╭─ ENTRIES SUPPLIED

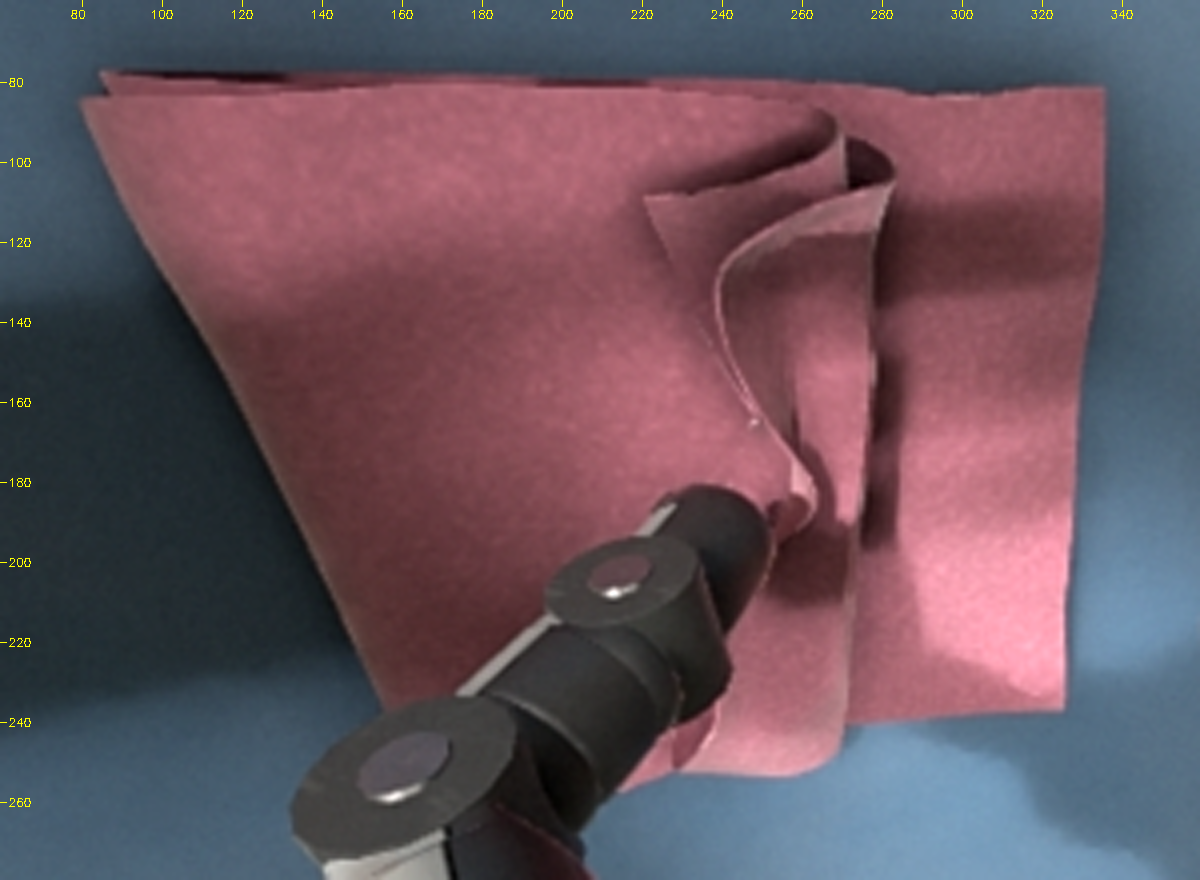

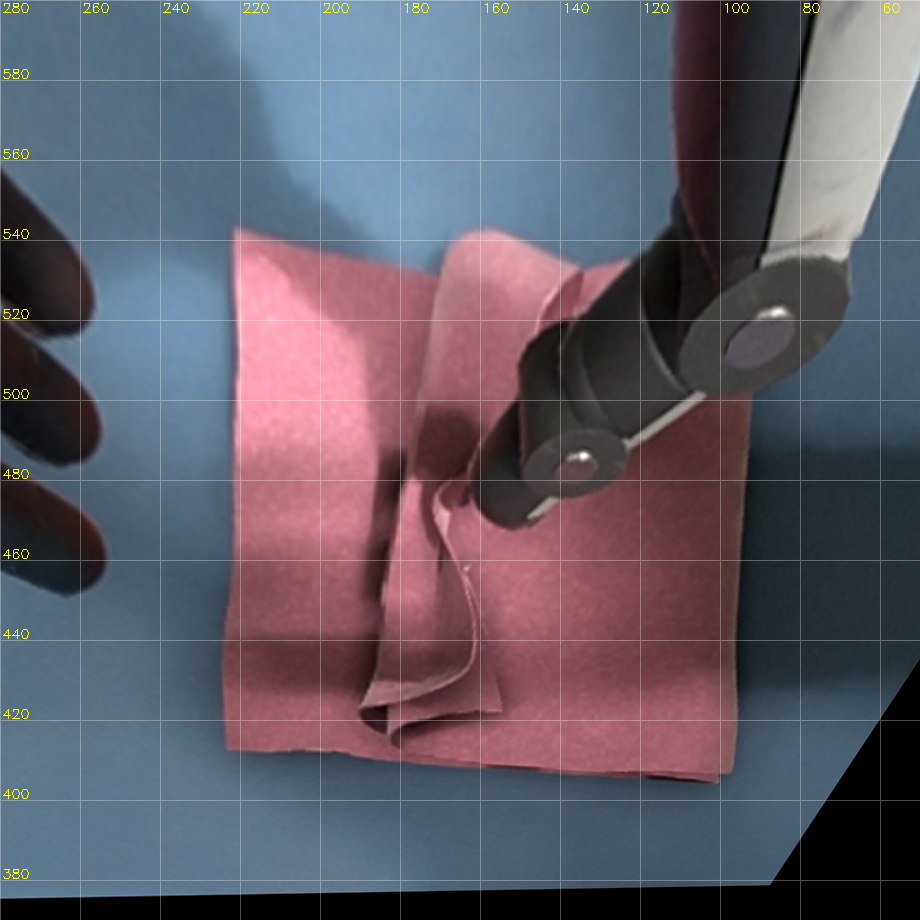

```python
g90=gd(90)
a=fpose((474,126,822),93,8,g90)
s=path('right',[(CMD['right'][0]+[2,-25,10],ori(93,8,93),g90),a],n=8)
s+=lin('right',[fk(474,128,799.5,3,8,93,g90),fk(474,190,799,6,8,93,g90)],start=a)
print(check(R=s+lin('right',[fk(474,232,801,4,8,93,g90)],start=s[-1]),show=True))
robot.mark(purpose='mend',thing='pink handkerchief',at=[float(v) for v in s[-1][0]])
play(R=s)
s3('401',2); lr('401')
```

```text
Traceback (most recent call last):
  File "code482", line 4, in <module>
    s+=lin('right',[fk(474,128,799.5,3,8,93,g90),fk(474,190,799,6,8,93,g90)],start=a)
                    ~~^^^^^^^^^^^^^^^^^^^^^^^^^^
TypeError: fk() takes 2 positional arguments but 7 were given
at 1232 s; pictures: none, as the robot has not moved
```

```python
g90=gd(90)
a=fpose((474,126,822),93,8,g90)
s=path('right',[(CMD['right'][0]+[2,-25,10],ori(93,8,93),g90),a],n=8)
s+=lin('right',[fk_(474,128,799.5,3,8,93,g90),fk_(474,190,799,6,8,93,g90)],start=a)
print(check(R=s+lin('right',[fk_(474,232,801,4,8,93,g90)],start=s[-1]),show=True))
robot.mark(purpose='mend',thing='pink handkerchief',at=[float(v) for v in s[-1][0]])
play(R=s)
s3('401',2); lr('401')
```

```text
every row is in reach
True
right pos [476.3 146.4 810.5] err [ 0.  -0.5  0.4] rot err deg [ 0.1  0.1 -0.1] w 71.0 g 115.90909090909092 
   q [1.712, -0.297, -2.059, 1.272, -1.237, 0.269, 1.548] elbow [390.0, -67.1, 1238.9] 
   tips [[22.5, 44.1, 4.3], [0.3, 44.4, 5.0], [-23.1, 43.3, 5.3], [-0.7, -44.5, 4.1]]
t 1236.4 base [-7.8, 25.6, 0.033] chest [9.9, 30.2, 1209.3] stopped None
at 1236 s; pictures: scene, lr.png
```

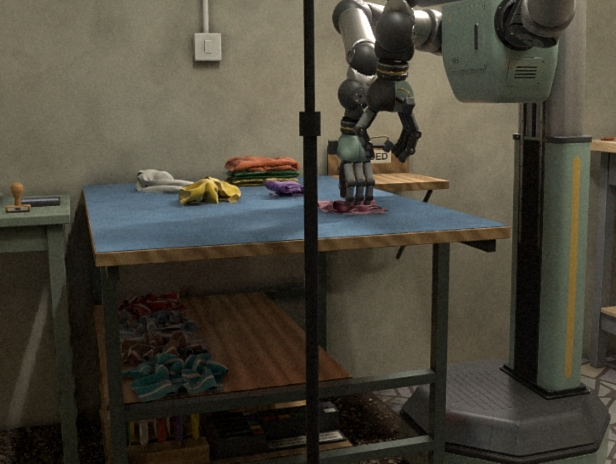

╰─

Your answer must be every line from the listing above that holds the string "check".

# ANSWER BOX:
print(check(R=s+lin('right',[fk(474,232,801,4,8,93,g90)],start=s[-1]),show=True))
print(check(R=s+lin('right',[fk_(474,232,801,4,8,93,g90)],start=s[-1]),show=True))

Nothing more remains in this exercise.